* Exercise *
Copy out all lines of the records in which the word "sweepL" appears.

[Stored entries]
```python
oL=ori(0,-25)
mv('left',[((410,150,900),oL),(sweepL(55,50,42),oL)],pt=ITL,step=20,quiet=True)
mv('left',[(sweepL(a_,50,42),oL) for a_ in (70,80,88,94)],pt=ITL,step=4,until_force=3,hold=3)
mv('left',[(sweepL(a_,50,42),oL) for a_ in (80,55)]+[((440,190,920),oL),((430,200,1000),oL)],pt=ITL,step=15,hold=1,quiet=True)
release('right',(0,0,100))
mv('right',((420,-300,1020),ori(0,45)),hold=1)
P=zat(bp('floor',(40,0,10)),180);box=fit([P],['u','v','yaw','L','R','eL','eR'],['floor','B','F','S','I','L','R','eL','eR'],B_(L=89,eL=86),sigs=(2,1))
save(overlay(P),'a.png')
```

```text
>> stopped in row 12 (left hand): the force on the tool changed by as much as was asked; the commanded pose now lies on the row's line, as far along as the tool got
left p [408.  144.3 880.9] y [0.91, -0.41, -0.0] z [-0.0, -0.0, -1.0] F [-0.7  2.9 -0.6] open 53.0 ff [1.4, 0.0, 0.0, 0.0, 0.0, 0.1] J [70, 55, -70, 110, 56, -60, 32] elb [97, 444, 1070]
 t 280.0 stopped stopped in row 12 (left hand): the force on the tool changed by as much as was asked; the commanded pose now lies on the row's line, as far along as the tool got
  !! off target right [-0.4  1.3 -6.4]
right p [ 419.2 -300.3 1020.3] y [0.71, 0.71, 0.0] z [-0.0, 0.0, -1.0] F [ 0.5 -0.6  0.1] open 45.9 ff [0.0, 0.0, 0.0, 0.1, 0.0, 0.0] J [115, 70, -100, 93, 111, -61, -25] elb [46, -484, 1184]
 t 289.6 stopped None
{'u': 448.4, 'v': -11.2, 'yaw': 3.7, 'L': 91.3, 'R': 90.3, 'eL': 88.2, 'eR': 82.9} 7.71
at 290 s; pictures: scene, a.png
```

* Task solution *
mv('left',[((410,150,900),oL),(sweepL(55,50,42),oL)],pt=ITL,step=20,quiet=True)
mv('left',[(sweepL(a_,50,42),oL) for a_ in (70,80,88,94)],pt=ITL,step=4,until_force=3,hold=3)
mv('left',[(sweepL(a_,50,42),oL) for a_ in (80,55)]+[((440,190,920),oL),((430,200,1000),oL)],pt=ITL,step=15,hold=1,quiet=True)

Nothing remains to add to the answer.